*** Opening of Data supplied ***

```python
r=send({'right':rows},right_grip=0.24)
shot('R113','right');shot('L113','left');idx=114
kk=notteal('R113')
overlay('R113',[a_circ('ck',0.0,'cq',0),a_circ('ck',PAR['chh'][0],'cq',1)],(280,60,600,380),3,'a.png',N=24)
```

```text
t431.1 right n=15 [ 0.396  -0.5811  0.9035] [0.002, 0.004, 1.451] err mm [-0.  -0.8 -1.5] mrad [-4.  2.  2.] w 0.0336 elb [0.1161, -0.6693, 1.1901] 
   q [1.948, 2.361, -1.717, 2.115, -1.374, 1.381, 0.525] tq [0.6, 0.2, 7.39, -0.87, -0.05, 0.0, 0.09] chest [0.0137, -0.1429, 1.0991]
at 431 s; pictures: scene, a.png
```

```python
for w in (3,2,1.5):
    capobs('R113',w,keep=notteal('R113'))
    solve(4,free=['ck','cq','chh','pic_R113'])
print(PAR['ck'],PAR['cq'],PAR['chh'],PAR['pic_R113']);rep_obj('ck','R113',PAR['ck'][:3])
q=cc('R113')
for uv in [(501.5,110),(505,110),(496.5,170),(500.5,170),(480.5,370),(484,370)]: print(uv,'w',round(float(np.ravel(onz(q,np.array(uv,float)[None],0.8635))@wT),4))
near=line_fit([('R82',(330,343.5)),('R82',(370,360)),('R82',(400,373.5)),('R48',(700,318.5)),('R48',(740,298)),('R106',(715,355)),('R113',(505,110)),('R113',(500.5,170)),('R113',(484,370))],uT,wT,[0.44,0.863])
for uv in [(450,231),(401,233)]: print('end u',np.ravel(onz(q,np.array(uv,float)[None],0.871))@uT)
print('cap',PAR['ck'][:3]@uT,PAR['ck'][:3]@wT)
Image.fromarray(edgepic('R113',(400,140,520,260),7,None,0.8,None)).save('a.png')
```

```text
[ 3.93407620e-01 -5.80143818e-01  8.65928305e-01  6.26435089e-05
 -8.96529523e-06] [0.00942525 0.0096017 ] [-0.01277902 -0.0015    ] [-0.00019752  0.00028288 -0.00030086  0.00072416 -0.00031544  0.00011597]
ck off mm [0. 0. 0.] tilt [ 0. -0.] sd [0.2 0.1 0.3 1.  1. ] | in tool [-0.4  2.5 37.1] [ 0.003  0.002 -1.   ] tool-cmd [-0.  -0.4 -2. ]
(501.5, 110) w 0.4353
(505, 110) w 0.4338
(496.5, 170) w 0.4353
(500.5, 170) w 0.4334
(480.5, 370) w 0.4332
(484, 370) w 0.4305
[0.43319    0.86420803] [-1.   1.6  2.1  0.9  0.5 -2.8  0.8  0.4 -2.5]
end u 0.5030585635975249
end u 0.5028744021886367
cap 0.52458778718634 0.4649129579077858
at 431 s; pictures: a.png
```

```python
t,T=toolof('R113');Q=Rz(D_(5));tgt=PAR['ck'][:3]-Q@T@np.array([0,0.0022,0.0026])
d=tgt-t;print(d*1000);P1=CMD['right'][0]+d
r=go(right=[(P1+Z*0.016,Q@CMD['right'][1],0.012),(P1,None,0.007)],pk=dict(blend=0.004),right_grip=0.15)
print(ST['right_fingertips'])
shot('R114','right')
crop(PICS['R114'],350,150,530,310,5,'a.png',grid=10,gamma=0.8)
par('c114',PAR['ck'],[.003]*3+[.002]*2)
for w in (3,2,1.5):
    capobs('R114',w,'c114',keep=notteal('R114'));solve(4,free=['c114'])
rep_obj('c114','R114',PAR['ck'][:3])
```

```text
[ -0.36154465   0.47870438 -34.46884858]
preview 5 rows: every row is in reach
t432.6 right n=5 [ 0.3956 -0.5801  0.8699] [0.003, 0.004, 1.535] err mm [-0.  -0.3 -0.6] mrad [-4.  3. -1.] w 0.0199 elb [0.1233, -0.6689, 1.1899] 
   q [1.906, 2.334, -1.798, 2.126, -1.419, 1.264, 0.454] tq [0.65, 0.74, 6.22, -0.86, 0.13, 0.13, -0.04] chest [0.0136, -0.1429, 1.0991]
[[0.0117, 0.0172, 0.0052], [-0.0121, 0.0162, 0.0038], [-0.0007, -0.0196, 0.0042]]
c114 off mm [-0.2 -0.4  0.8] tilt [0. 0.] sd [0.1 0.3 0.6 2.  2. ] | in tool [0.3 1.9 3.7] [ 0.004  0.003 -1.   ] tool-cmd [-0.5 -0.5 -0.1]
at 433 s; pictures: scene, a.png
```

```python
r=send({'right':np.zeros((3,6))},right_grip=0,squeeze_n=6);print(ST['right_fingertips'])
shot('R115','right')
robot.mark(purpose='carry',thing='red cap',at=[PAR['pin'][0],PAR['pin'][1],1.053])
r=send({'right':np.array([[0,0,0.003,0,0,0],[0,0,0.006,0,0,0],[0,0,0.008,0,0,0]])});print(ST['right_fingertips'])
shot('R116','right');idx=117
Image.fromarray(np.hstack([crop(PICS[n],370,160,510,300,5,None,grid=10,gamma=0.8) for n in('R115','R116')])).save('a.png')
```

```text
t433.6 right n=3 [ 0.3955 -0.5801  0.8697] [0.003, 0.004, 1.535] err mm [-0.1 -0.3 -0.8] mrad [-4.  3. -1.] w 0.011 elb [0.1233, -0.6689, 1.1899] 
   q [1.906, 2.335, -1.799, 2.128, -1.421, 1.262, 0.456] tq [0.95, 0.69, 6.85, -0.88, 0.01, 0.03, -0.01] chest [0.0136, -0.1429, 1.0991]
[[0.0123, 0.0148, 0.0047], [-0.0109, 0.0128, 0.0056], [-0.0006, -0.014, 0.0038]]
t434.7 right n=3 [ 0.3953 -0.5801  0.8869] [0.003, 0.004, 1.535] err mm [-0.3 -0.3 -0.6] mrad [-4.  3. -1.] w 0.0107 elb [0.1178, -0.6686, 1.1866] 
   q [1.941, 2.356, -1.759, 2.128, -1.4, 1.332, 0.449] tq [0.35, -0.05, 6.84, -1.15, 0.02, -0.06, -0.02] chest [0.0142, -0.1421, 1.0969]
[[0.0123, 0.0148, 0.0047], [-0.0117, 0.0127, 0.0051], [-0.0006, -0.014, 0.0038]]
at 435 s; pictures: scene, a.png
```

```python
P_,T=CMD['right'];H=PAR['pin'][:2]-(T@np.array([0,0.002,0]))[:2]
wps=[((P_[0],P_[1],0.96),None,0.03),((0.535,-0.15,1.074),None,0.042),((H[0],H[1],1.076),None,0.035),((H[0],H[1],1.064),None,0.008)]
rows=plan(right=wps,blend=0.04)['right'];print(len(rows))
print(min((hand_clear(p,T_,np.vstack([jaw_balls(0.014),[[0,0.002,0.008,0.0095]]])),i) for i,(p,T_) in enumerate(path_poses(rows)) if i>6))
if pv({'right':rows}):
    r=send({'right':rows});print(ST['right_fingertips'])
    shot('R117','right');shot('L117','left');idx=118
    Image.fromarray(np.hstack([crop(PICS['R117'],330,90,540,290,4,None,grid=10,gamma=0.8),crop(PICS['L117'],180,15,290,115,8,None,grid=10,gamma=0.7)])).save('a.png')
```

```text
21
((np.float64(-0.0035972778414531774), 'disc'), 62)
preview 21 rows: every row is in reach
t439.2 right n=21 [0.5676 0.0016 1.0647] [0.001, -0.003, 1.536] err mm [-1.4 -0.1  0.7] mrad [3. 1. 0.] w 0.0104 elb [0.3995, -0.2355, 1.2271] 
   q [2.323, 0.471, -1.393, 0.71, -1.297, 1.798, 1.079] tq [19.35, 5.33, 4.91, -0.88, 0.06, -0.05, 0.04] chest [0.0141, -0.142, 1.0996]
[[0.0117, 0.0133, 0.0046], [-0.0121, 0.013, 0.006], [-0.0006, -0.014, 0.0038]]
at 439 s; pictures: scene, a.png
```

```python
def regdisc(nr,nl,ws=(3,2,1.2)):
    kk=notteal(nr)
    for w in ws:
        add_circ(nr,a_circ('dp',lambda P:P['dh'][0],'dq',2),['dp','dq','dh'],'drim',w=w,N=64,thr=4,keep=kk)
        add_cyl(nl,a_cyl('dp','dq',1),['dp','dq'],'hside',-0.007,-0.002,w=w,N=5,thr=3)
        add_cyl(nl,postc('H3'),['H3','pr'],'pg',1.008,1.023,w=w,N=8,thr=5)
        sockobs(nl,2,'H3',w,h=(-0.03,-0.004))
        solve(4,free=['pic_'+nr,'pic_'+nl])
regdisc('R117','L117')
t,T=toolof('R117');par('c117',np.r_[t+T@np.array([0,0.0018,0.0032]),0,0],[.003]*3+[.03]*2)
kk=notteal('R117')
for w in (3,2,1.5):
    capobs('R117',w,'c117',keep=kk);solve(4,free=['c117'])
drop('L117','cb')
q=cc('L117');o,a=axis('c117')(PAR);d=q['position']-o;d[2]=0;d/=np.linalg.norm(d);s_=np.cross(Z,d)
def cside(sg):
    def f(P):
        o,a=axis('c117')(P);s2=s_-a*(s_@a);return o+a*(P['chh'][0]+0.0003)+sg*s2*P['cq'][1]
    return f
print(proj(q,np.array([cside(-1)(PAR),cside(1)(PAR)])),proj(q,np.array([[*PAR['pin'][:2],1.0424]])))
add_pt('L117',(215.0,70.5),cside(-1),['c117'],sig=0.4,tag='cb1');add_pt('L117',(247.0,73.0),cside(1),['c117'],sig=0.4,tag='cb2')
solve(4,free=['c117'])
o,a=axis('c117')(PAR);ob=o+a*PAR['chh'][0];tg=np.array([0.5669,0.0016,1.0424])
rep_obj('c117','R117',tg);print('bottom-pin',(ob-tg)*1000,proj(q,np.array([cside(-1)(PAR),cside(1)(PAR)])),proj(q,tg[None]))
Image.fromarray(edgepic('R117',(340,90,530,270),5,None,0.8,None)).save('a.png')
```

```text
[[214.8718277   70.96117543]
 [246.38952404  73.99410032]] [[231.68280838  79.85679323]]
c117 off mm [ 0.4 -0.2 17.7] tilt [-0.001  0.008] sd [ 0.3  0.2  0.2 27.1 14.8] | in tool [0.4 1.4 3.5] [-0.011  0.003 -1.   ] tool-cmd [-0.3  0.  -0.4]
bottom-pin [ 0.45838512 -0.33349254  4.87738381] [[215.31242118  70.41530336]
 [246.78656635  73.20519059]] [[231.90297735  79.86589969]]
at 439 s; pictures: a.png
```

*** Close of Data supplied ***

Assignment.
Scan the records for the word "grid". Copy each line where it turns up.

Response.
crop(PICS['R114'],350,150,530,310,5,'a.png',grid=10,gamma=0.8)
Image.fromarray(np.hstack([crop(PICS[n],370,160,510,300,5,None,grid=10,gamma=0.8) for n in('R115','R116')])).save('a.png')
    Image.fromarray(np.hstack([crop(PICS['R117'],330,90,540,290,4,None,grid=10,gamma=0.8),crop(PICS['L117'],180,15,290,115,8,None,grid=10,gamma=0.7)])).save('a.png')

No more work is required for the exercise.